And what about Sergio Castellitto himself? This extremely charming and intelligent man has been an acting God for more than twenty years here in Italy; he's an uncanny mix of subdued and brainy acting, total sincerity, powerful emotions in display, instant ability to deeply inhabit any character ... and despite his 50 years of age (he's 20 years older than Penélope), they are absolutely MORE than believable as a mismatched couple of lovers who're overwhelmed and bewildered by a passion which they can't explain, not even to themselves. Like I said above, they share a burning-hot chemistry, which is not only a sexual one but a sentimental one as well.

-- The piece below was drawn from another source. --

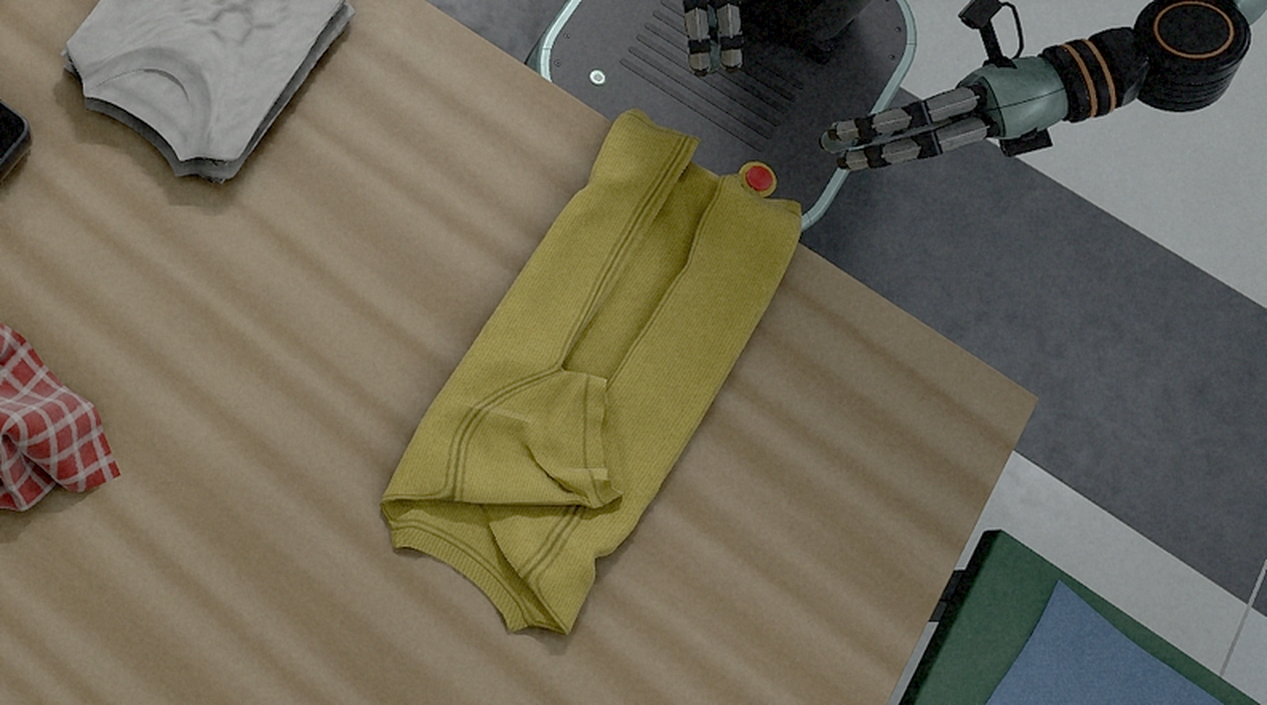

Moreover, I honestly think that I had never seen in ages such a faithful literary screen adaptation: the novel blends into the movie and vice versa. The one takes new life and new breath from the other.

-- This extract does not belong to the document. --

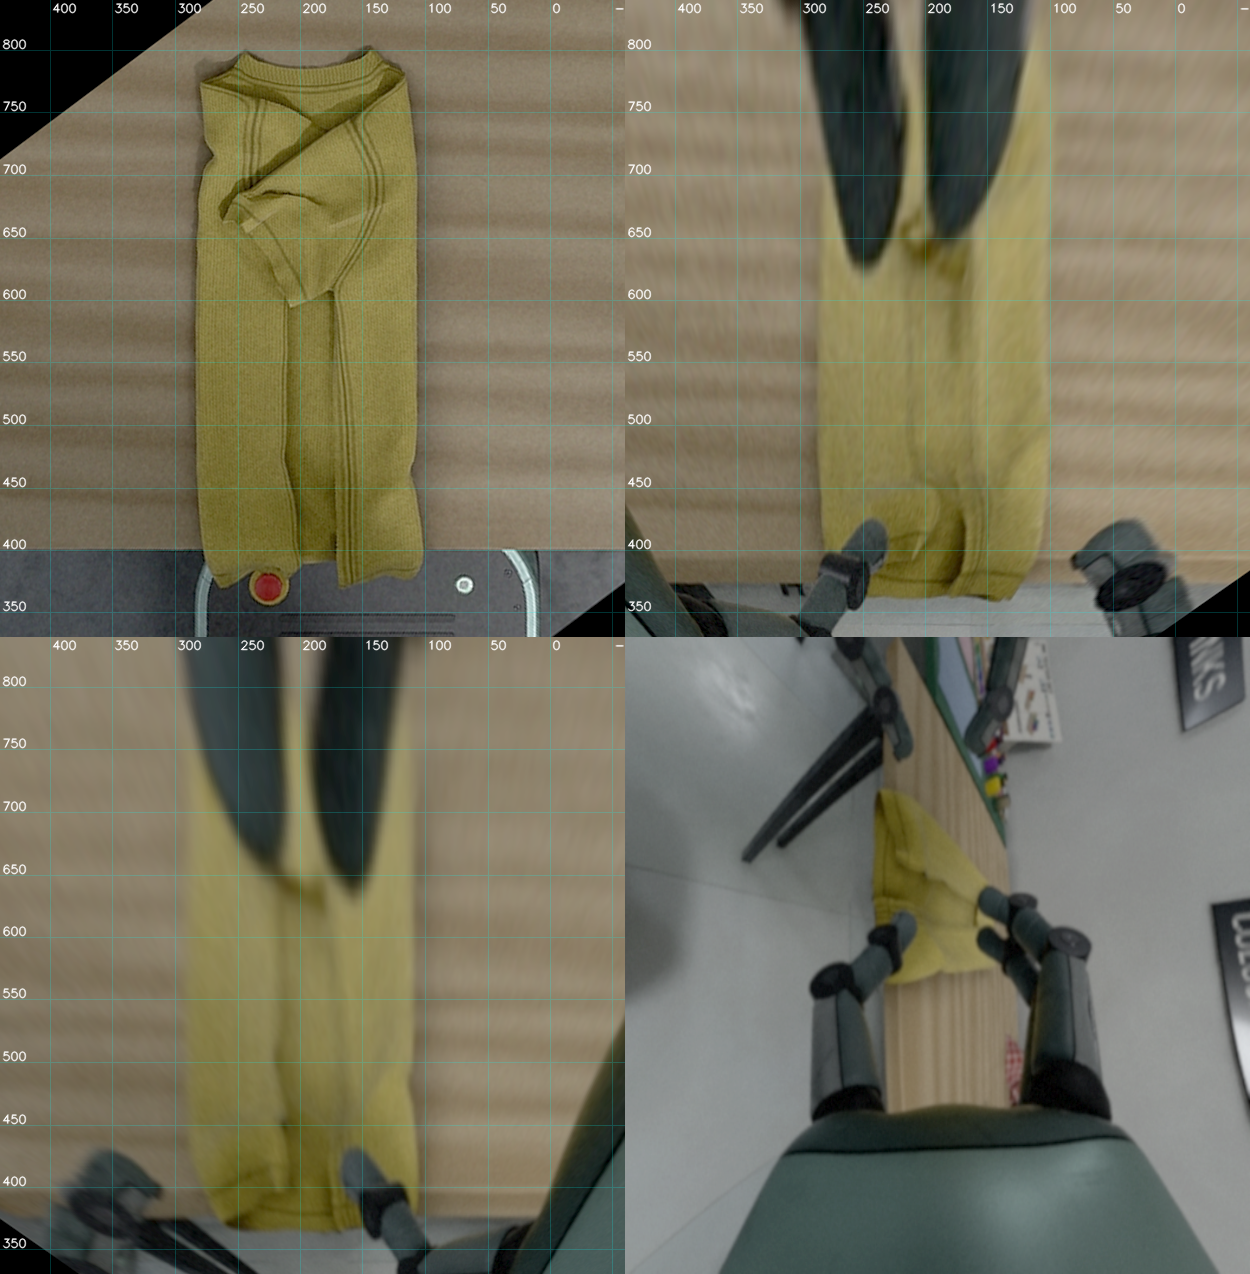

The opening sequence in the rain, shot from a great height (I'd say that's the same technique of the opening scene in Vanilla Sky), is stunning ... and from there on, the movie flows easily, always vividly and painfully alive, with no lazy moment, at no slow pace, even though it mainly relies upon a subtle psychological analysis of the characters, with those glances, those conversations, those all-important small gestures, those confrontations, those deep feelings in display ...
I hope that this movie will be adequately distributed in the U.S. also. All those involved in it truly deserve to get a wide recognition for their excellent work.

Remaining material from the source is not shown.